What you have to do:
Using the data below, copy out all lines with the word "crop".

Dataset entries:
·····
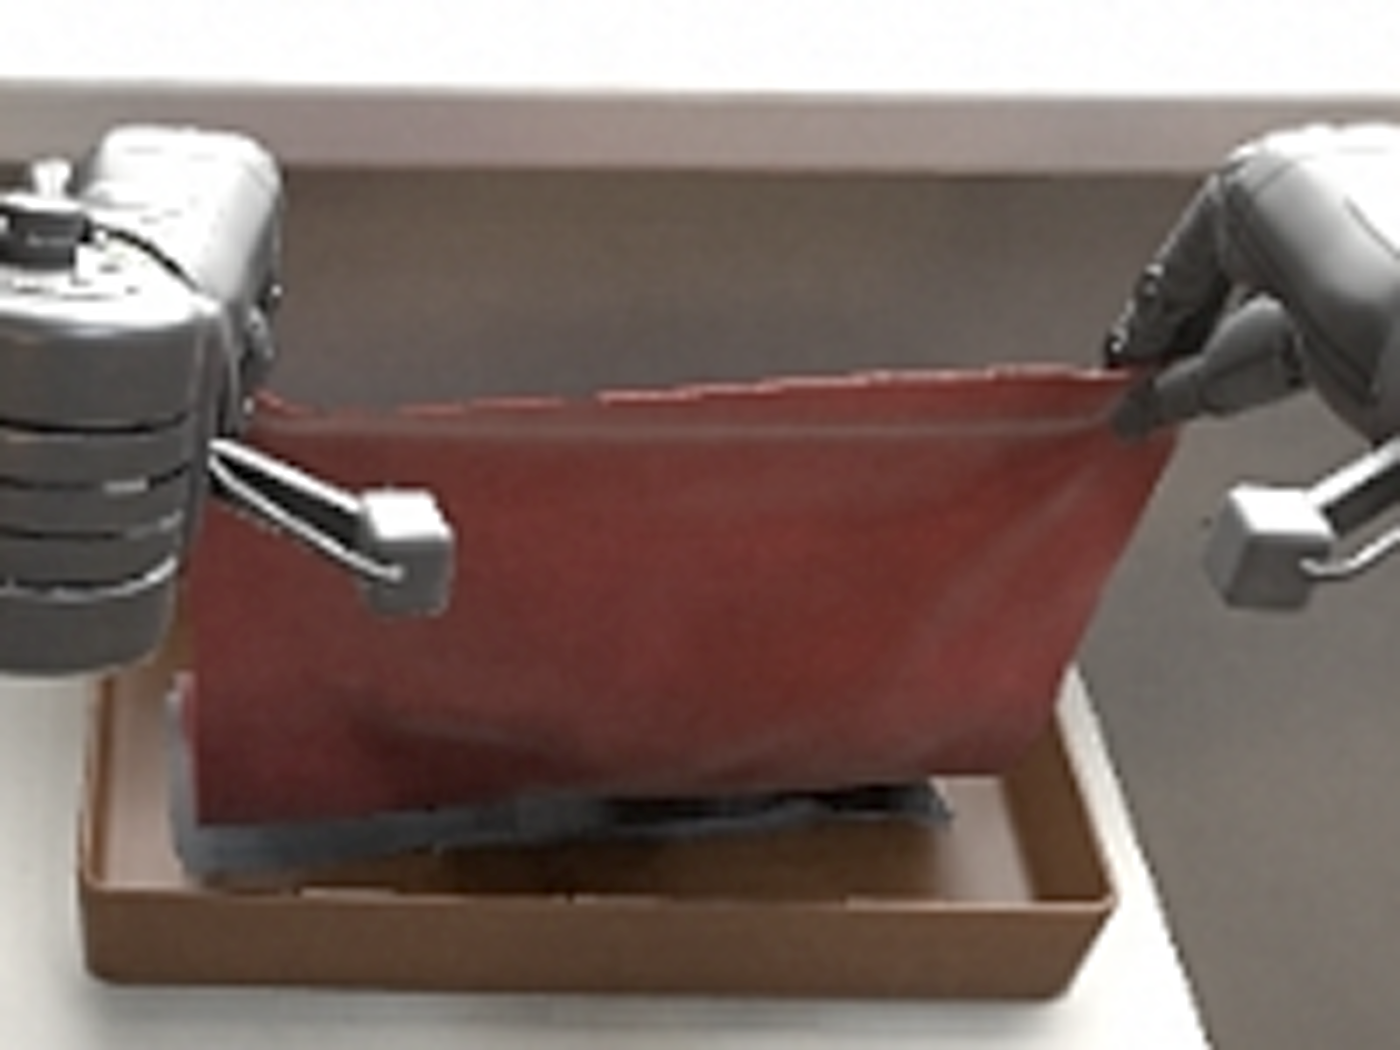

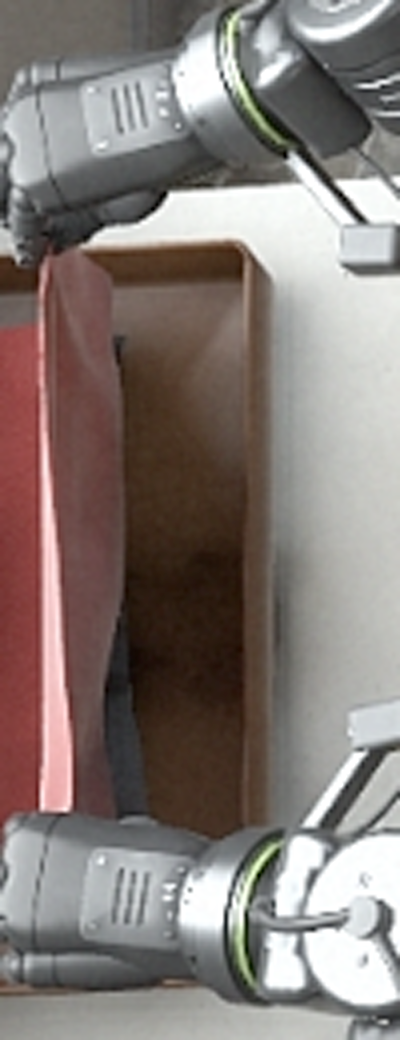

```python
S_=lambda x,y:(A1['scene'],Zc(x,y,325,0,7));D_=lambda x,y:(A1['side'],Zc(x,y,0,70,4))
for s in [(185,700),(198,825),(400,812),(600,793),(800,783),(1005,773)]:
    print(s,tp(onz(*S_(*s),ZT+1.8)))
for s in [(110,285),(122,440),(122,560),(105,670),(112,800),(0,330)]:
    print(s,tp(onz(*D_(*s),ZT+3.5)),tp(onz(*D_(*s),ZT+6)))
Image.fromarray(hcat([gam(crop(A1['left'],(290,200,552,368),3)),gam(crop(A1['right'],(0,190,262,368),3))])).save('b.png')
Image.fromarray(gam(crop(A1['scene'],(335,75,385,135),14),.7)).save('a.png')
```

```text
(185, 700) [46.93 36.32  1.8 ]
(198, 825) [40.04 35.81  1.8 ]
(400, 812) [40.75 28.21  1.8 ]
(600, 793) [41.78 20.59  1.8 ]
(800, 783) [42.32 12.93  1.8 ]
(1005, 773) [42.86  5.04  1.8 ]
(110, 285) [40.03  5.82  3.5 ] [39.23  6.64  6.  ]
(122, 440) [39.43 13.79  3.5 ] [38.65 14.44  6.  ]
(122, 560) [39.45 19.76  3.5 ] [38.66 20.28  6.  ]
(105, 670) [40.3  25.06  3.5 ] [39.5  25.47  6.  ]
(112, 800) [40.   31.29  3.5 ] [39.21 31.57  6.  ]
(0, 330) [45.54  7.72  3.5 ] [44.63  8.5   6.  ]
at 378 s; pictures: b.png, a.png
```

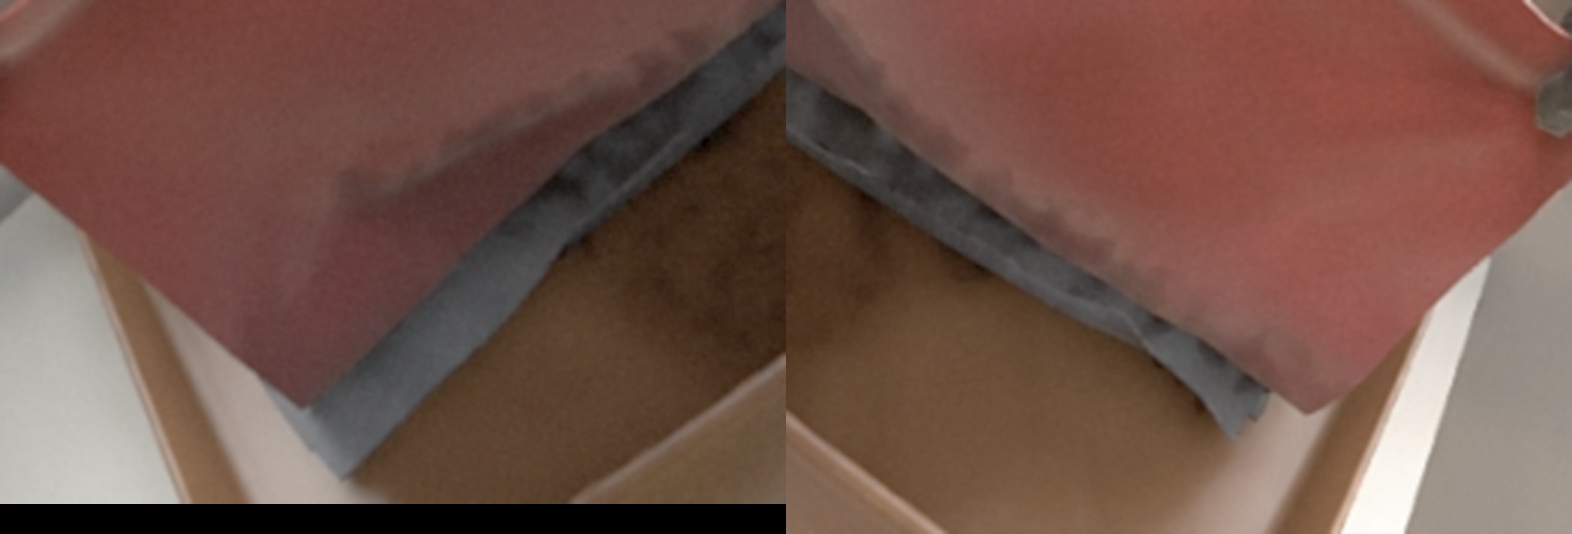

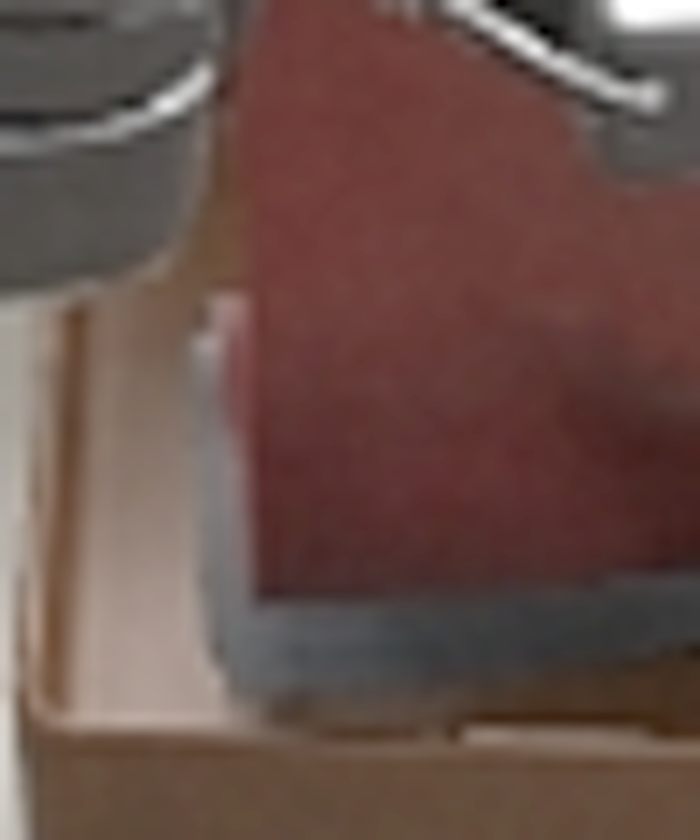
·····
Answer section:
Image.fromarray(hcat([gam(crop(A1['left'],(290,200,552,368),3)),gam(crop(A1['right'],(0,190,262,368),3))])).save('b.png')
Image.fromarray(gam(crop(A1['scene'],(335,75,385,135),14),.7)).save('a.png')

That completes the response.